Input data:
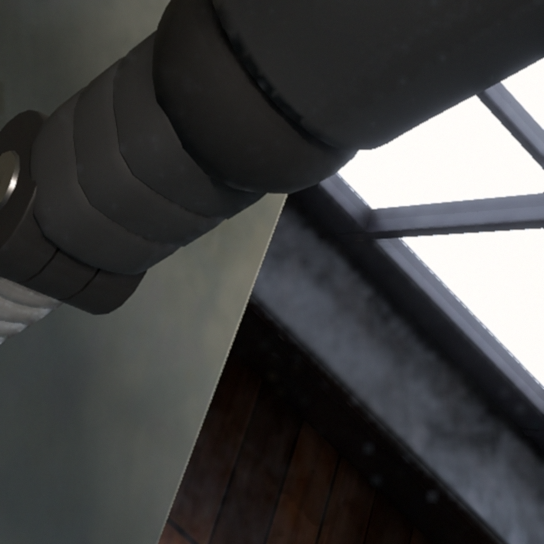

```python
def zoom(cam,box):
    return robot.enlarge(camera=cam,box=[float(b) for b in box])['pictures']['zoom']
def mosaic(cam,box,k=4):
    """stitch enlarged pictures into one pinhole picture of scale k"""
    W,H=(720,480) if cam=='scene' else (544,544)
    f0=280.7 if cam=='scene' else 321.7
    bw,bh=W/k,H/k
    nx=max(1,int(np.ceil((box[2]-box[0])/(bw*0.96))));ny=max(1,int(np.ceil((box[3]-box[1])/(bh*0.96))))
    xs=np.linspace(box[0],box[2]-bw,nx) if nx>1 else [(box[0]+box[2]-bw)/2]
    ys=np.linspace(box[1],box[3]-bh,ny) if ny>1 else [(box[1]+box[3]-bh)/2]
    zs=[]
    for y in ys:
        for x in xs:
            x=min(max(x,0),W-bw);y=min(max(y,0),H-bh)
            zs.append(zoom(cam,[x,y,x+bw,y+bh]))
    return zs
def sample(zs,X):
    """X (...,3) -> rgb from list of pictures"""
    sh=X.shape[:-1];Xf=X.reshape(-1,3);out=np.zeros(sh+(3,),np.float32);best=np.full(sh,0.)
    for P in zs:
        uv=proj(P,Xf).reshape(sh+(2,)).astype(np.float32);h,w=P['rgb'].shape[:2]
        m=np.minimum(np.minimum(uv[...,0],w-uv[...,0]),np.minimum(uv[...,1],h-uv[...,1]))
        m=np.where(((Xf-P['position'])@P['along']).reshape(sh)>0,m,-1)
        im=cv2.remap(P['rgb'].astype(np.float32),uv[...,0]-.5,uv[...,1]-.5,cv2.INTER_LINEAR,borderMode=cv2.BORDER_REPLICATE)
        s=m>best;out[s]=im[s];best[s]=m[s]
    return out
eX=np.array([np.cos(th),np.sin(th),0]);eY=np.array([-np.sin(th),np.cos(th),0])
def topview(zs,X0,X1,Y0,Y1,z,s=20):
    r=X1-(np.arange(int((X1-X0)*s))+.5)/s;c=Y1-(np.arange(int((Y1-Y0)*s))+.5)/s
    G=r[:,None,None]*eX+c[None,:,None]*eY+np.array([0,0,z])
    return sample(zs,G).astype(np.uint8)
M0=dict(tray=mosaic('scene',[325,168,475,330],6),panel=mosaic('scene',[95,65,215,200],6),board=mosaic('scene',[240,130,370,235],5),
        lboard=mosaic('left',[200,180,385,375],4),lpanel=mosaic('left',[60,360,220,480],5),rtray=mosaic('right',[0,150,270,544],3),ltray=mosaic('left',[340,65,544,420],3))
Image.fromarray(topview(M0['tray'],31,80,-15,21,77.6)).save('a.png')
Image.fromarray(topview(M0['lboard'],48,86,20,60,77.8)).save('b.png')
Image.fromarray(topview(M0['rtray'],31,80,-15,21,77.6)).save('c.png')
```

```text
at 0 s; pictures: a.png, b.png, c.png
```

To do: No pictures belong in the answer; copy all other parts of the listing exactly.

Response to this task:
```python
def zoom(cam,box):
    return robot.enlarge(camera=cam,box=[float(b) for b in box])['pictures']['zoom']
def mosaic(cam,box,k=4):
    """stitch enlarged pictures into one pinhole picture of scale k"""
    W,H=(720,480) if cam=='scene' else (544,544)
    f0=280.7 if cam=='scene' else 321.7
    bw,bh=W/k,H/k
    nx=max(1,int(np.ceil((box[2]-box[0])/(bw*0.96))));ny=max(1,int(np.ceil((box[3]-box[1])/(bh*0.96))))
    xs=np.linspace(box[0],box[2]-bw,nx) if nx>1 else [(box[0]+box[2]-bw)/2]
    ys=np.linspace(box[1],box[3]-bh,ny) if ny>1 else [(box[1]+box[3]-bh)/2]
    zs=[]
    for y in ys:
        for x in xs:
            x=min(max(x,0),W-bw);y=min(max(y,0),H-bh)
            zs.append(zoom(cam,[x,y,x+bw,y+bh]))
    return zs
def sample(zs,X):
    """X (...,3) -> rgb from list of pictures"""
    sh=X.shape[:-1];Xf=X.reshape(-1,3);out=np.zeros(sh+(3,),np.float32);best=np.full(sh,0.)
    for P in zs:
        uv=proj(P,Xf).reshape(sh+(2,)).astype(np.float32);h,w=P['rgb'].shape[:2]
        m=np.minimum(np.minimum(uv[...,0],w-uv[...,0]),np.minimum(uv[...,1],h-uv[...,1]))
        m=np.where(((Xf-P['position'])@P['along']).reshape(sh)>0,m,-1)
        im=cv2.remap(P['rgb'].astype(np.float32),uv[...,0]-.5,uv[...,1]-.5,cv2.INTER_LINEAR,borderMode=cv2.BORDER_REPLICATE)
        s=m>best;out[s]=im[s];best[s]=m[s]
    return out
eX=np.array([np.cos(th),np.sin(th),0]);eY=np.array([-np.sin(th),np.cos(th),0])
def topview(zs,X0,X1,Y0,Y1,z,s=20):
    r=X1-(np.arange(int((X1-X0)*s))+.5)/s;c=Y1-(np.arange(int((Y1-Y0)*s))+.5)/s
    G=r[:,None,None]*eX+c[None,:,None]*eY+np.array([0,0,z])
    return sample(zs,G).astype(np.uint8)
M0=dict(tray=mosaic('scene',[325,168,475,330],6),panel=mosaic('scene',[95,65,215,200],6),board=mosaic('scene',[240,130,370,235],5),
        lboard=mosaic('left',[200,180,385,375],4),lpanel=mosaic('left',[60,360,220,480],5),rtray=mosaic('right',[0,150,270,544],3),ltray=mosaic('left',[340,65,544,420],3))
Image.fromarray(topview(M0['tray'],31,80,-15,21,77.6)).save('a.png')
Image.fromarray(topview(M0['lboard'],48,86,20,60,77.8)).save('b.png')
Image.fromarray(topview(M0['rtray'],31,80,-15,21,77.6)).save('c.png')
```

```text
at 0 s; pictures: a.png, b.png, c.png
```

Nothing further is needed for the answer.